The topic of acceptance is definitely a popular one. I have struggled with acceptance and realizing that I can not control the outcome of situations long before I ever took my first drink. Control was always a big deal for me from a very young age. I did not like being told what to do and if you really wanted me to do something, you simply had to tell me I couldn’t or I shouldn’t. It am so thankful for the hand of Alcoholics Anonymous and truly grateful the chairs around the tables of the AA halls are there because through this program I have learned acceptance. I have been able to solve problems that had nothing to do with my alcoholism by simply learning how to accept the things and situations in my life.
In a conversation a few weeks ago an AA friend of mine was sharing some thoughts on acceptance and peace with me and he said, “I can be an asshole, even with 5 years of sobriety, but it makes my day miserable. When I’m at not at peace, don’t have peace of mind, I feel miserable. After all the years in Catholic school and all the years in Catholic church, the Serenity Prayer has been the most helpful to me and it was something I never heard in either of those places. The Serenity Prayer made the most sense to me and it was something shared with my mother in Alanon and she shared with us when my father was dealing with his alcoholism.”
I use the Serenity Prayer quite often when I find something in my life unacceptable and at times there are several things I find unacceptable, and it is perfectly okay for me to find some things unacceptable. I can change my reaction to the thing. I can change my response to the thing. I can change my connection to the thing, but I can not change the thing.
However, there are actions I can take. I can choose to go sit in the corner and do nothing or take steps to see that I do not place myself in that uncomfortable and unwanted situation again. I can take steps to make sure the pattern does not continue where I am finding myself dealing with unnerving things.
“And acceptance is the answer to all my problems today. When I am disturbed, it is because I find some person, place, or situation – some fact of my life – unacceptable to me, and I can find no serenity until I accept that person, place, thing, or situation as being exactly the way it is supposed to be at this moment.” – Pg. 417 BB Alcoholics Anonymous
When I drank I didn’t have any set of standards or boundaries and I found myself in places that were unwanted. It still amazes me to this day, I survived certain experiences. I do not live like that today and have no desire to ever go back to anything remotely close. I have standards and boundaries because of the things I have learned living in the program of Alcoholics Anonymous and I know I have choices.
Other people, if they wish, can do that as long as they don’t have their hand on my leg dragging me down. These are gifts, of knowledge, I have received from the AA halls and other alcoholics like me.

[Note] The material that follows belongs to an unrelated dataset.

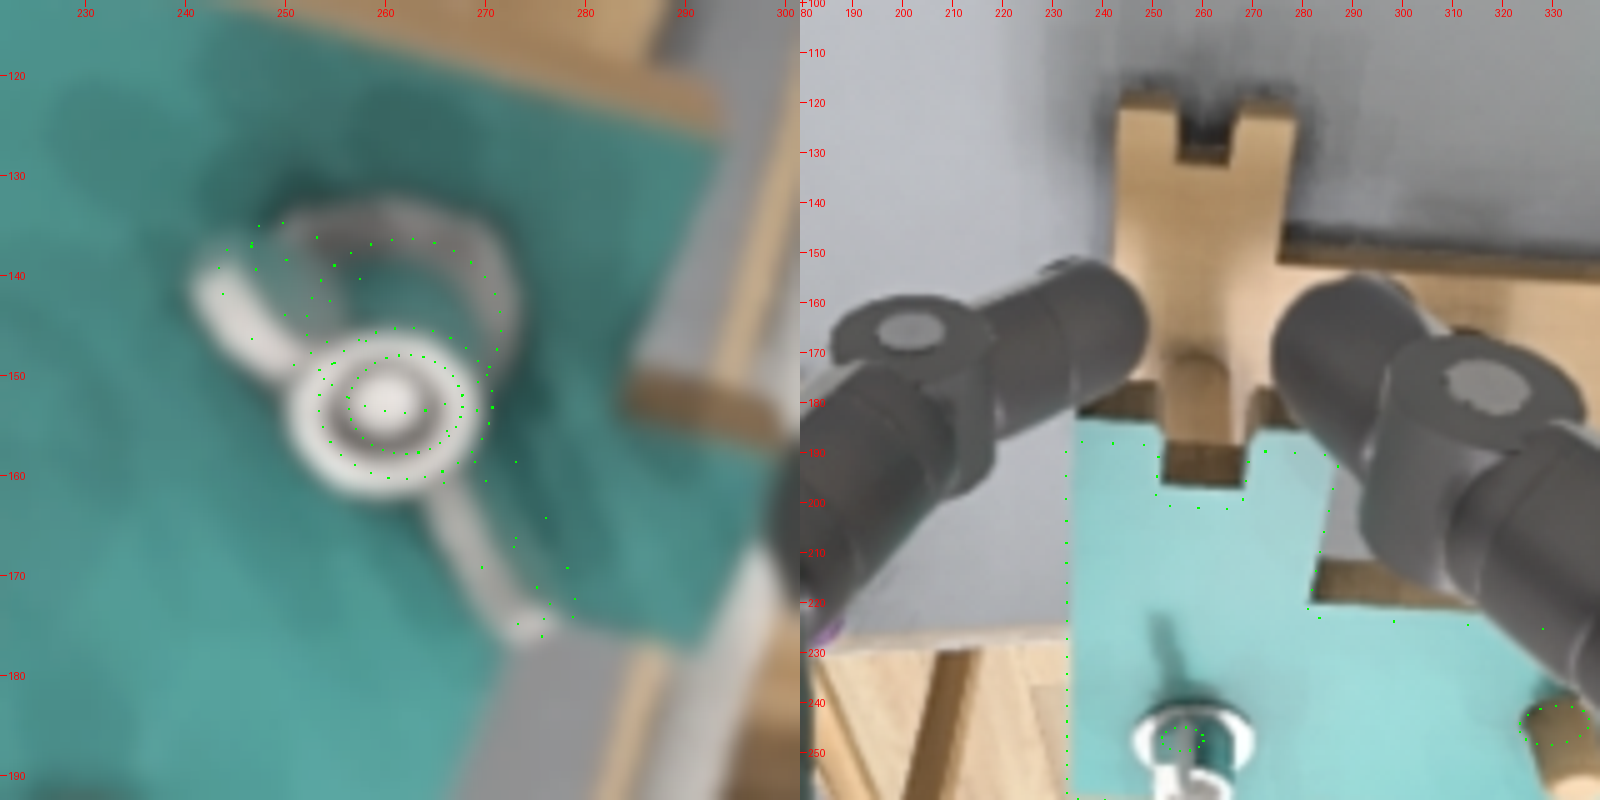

I share my experiences and the lessons I have learned with the hope they will not fall on deaf ears and truly be the tipping point for someone else who might be in the same horrible place I once was.
“Before A.A. I judged myself by my intentions, while the world was judging me by my actions.” – Pg. 418 BB Alcoholics Anonymous
On my own, I could fuck things up so bad, there wasn’t anything left do but drink. I wasn’t practicing any program. My loved ones are packing their “bags” and getting ready to leave. My kids don’t want to be around me. The story went on and on because I created my own problems until I finally put my foot down and gained some acceptance. It was helpful for me to then realize that sometimes by not doing anything, things come out a lot better. Keeping my mouth shut was a difficult task for me to learn how to do. I put it in to practice daily now, and it amazes me how calming, peaceful, and better I feel when unwanted or uncomfortable situations are hard for me to accept at first.
I had to chill my attitude out a little bit at a time until my head was cleared of all the shady characters that used to live there. It was a bad neighborhood I didn’t even want to walk around in. Acceptance has been the key for me in clearing out those nasty characters and sweeping out the clutter and trash. AA meetings and hanging out with other alcoholics has been a key to unlocking these lessons for me. I have been really reading and studying the Big Book and the 12 Steps and 12 Traditions material over the last several months and they too are a necessary part of my recovery from alcoholism and maintaining my sobriety.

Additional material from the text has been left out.